U.S. and British warplanes, backed by surface ships and submarines, launched a series of strikes into Houthi-controlled areas of Yemen late Monday, aimed at further degrading the capabilities of Iranian-backed Houthi militants who have sought to carry out attacks against key shipping lanes in the Middle East.
U.S. defense officials said the strikes hit multiple targets across eight locations, including an underground storage facility as well as missile launch sites and other locations linked to Houthi surveillance capabilities.
The strike locations were intentionally selected to target weapons systems not to amass casualties, a senior military official told reporters. The official assessed the underground storage facility had “more advanced conventional weaponry” in it than sites hit in the first round of strikes on Jan. 11.
“These precision strikes ... are in response to a series of illegal, dangerous and destabilizing Houthi actions,” the U.S. and Britain said in a statement, noting the latest strikes were carried out with the support of Australia, Bahrain, Canada and the Netherlands.
“We will not hesitate to defend lives and the free flow of commerce in one of the world's most critical waterways in the face of continued threats,” the statement added.
The Red Sea route carries about 15% of the world’s maritime traffic. Major shipping companies have responded to the attacks by rerouting vessels on the longer and more expensive route around Africa.
This is the eighth time U.S. military assets have struck Houthi targets in the past 10 days, but only the second time Washington has had help since Britain took part in the initial round of strikes earlier this month. A senior military official told reporters the strikes Monday had “removed significant capability” from the Houthis to launch attacks.
A U.S. defense official “directly attributed ... the decline in the number and the ferocity of the [Houthi’s] maritime attacks … to the reduction in Houthi capability to carry out those attacks.”

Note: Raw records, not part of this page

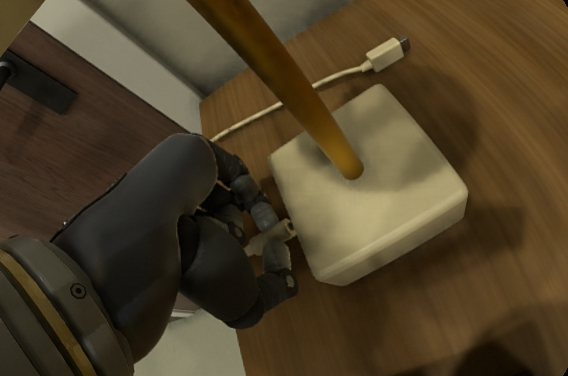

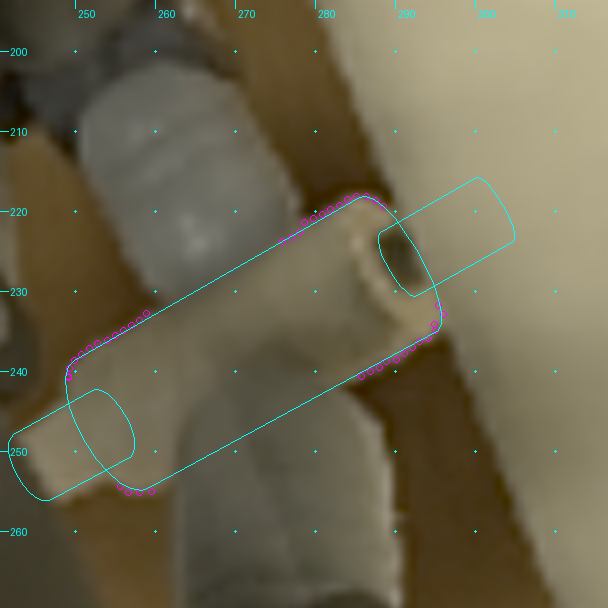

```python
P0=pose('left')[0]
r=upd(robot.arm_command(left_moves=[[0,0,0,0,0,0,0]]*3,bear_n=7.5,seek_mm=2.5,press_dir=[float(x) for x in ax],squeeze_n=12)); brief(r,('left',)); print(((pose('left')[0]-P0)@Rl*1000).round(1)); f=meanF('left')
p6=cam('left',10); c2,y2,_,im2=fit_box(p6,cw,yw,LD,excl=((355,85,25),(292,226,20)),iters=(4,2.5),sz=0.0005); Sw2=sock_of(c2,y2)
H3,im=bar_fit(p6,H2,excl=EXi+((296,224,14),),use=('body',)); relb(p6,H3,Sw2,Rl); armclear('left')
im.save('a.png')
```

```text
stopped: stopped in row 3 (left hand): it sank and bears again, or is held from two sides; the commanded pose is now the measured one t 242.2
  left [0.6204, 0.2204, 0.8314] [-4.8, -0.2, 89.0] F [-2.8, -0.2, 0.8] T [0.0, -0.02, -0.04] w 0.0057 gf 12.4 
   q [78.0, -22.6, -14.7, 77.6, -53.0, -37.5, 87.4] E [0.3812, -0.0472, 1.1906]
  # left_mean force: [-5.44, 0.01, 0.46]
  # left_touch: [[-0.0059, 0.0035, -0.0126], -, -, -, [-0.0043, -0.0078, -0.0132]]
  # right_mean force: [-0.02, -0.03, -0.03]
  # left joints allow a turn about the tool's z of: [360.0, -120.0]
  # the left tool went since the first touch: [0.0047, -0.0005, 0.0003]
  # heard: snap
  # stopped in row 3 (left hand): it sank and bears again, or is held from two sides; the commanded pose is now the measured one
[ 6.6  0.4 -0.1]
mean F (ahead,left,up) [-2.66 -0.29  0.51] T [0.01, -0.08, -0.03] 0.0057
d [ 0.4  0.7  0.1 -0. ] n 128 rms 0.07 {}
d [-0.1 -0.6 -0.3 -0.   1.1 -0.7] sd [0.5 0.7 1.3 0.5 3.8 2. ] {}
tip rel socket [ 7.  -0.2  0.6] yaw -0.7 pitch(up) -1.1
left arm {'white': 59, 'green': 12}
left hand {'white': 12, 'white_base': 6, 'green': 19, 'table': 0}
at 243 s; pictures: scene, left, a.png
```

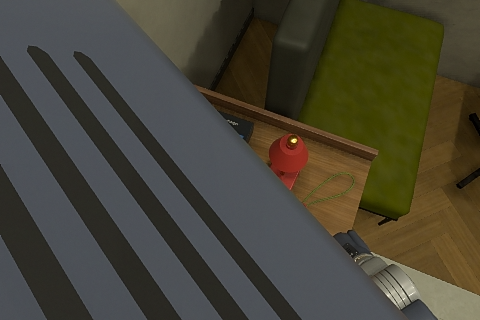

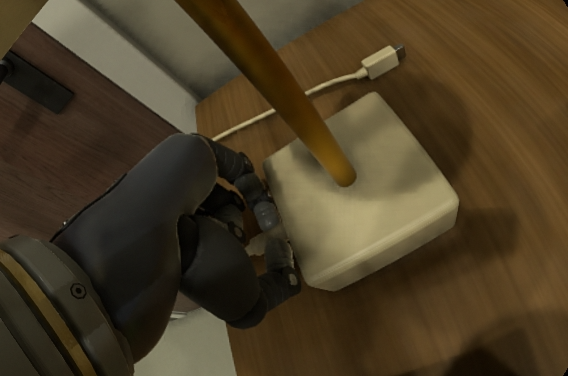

“That does not mean they have no more capability, but we definitely believe that has had an impact,” another U.S. official said.
Since mid-November, the Houthis have launched 33 attacks on international shipping lanes, according to the Pentagon. The Houthis say their attacks are in solidarity with Palestinians in Gaza under attack from Israel.
Defense experts worry the United States is now fighting a regional war in the Middle East amid a sharp increase in attacks on American forces over the weekend.
Pentagon deputy press secretary Sabrina Singh told reporters Monday there have been 151 attacks on U.S. forces in Iraq and Syria since the October 7 Hamas terror attack against Israel, including a “barrage” of ballistic missiles fired at Ain al-Asad air base in western Iraq that constituted “a larger-scale attack than we have seen before.”
Most of the missiles were shot down, Singh said, but those that landed on the base injured one Iraqi Security Forces member and caused traumatic brain injuries in two U.S. service members.
The 151 attacks since October have injured at least 83 Americans in Iraq and Syria, a U.S. defense official said on Monday. All but two have returned to duty.
“We do not seek escalation. We don’t want to see it escalate,” Singh said Monday in response to a question from VOA.
"If you're in a scrap with somebody and you can find a way to tie one or both of their hands behind their back, that's not escalating. That's de-escalating. That's taking ability away from the other party to inflict harm,” John Kirby, National Security Council director of strategic communications, told reporters Monday at the White House.
Critics like Bradley Bowman, senior director of the Center on Military and Political Power at the Foundation for Defense of Democracies, say the U.S. military’s limited strikes against Iranian-backed targets across the Middle East amount to a “shoulder shrug” response to what he said was “absolutely” a “low-level, and in some cases not-so-low-level regional war going on.”
“Don't expect to have good policy coming out of Washington if we can't be objective and honest in assessing where we sit. Full points for not wanting a regional war and trying to avoid a regional war, but news flash, we appear to have one,” Bowman told VOA.
He added that as in any conflict, the adversary also gets a vote in whether the Middle East violence erupts into a war.
“Our adversary here is [the] Islamic Republic of Iran and its network of terror proxies, and they are repeatedly trying to kill Americans. And the only reason why we haven't had more American casualties [is] because we've taken measures to defend ourselves, and we've gotten lucky. And sooner or later, luck runs out,” Bowman said.
Most of the attacks against U.S. forces inside Syria and Iraq have been claimed by an umbrella group calling itself the Islamic Resistance in Iraq, which has said the attacks are in retaliation for Washington’s support for Israel in the war.
Attacks by the Iran-aligned Houthi militia on ships in and around the Red Sea for the past several weeks have bogged down trade between Asia and Europe and created fears of a widening war in the Middle East. Many of the attacks by the Houthis have targeted ships that are not associated with Israel.
Also on Monday, the U.S. sanctioned Iraqi airline Fly Baghdad and its CEO Basheer Abdulkadhim Alwan al-Shabbani, saying the airline provided assistance to Iran’s military wing and its proxy groups in Iraq, Syria and Lebanon.